Out past the crowd, standing completely alone, was a statue that seemingly appeared overnight. Pinocchio now stands tall across the street from me. I knew Pinocchio, and when I toured Rome the first time I remember the little shops full of the wooden ornaments and toys – the full-size Pinocchio outside on the street where you could stick your face behind his nose for pictures. I knew it was an Italian story, but it wasn’t until Rami that I knew the whole story.

When my mum and brother visited for Christmas one year, we wanted to get out of the city. Collodi! Rami suggested the little town where the story of Pinocchio was written. Now, there’s a little park there for the story, and so we were off. The town of Collodi is perched on the precipice of a mountainside, steep roads almost impossible to even walk up. During Christmas, the little stone buildings and doorsteps were covered in wreaths and decorations, lights and streamers. It glowed.

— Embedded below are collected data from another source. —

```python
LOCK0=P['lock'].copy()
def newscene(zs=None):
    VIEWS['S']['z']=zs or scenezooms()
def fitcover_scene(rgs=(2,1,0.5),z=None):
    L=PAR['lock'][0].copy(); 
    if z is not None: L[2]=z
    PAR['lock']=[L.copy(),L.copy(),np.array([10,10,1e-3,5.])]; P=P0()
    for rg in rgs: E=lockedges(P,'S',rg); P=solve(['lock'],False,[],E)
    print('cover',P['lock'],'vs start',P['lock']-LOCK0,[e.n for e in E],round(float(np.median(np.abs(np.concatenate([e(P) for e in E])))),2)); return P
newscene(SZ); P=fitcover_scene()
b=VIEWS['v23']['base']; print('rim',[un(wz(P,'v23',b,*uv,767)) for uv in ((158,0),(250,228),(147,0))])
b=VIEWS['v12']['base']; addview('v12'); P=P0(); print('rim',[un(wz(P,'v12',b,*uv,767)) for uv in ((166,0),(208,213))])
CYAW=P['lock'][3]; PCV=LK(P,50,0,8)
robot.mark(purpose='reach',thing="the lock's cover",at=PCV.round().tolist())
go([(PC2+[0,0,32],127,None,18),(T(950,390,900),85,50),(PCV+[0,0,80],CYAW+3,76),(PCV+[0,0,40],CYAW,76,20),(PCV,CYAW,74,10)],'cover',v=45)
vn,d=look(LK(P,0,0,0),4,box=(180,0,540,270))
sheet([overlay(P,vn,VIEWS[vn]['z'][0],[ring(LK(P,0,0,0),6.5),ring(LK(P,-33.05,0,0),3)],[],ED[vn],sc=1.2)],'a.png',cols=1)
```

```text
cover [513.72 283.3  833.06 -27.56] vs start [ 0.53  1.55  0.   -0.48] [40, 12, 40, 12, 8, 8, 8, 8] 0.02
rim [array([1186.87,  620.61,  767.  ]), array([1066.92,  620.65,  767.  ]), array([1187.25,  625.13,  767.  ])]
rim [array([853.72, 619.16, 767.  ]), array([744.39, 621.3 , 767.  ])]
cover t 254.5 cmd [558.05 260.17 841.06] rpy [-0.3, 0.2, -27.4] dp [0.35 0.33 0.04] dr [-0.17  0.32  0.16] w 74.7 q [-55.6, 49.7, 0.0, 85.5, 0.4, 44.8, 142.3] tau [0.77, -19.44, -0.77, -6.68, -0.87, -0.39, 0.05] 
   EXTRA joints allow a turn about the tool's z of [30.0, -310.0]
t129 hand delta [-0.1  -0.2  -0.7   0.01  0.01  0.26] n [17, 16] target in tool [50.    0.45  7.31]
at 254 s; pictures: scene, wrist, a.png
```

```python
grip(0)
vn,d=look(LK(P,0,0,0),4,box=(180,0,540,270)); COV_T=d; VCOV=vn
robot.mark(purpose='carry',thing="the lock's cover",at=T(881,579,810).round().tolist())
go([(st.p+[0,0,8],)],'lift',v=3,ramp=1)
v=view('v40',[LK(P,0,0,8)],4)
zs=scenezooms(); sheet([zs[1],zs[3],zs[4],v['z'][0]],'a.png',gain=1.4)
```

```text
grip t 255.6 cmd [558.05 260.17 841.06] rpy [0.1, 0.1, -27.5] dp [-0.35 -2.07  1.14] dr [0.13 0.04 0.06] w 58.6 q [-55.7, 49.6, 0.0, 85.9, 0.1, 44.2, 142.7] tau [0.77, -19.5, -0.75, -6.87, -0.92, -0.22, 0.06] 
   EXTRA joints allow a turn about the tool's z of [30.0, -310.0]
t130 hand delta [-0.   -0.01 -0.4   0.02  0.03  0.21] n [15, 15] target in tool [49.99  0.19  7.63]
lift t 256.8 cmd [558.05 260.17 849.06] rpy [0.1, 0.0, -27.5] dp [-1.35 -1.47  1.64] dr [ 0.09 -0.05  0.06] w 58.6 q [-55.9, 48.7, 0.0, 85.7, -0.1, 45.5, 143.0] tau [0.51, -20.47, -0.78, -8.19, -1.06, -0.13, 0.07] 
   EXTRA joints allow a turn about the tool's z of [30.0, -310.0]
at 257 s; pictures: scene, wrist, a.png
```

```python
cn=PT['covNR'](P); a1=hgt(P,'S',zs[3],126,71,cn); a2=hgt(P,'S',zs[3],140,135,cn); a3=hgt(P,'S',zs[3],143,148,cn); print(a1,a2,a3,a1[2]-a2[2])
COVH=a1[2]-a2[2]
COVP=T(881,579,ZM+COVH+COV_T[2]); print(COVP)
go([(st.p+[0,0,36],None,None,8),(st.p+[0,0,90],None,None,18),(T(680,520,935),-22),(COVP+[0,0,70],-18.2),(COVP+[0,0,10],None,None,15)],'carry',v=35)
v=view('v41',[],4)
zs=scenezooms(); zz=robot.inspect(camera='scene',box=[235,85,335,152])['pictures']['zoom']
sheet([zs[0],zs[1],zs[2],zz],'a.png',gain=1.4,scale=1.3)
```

The park was almost empty and the themed areas had something magic to the simplicity of them. There’s a mini-museum of the entire history of Pinocchio – the real Italian Pinocchio (that I still have yet to read, actually. Another on my list) who is very much more complex than the wooden boy most of us know. Outside, you wind through the story with different gardens with statues of the characters, little puzzles to solve and, my favorite, an enormous whale statue in a pond (my brother and I immediately ran and climbed up onto the big pink tongue that was surprisingly bouncy – then we found out there was a sign that said do not climb – PS. don’t bounce on the tongue. You’ll want to. Don’t do it.)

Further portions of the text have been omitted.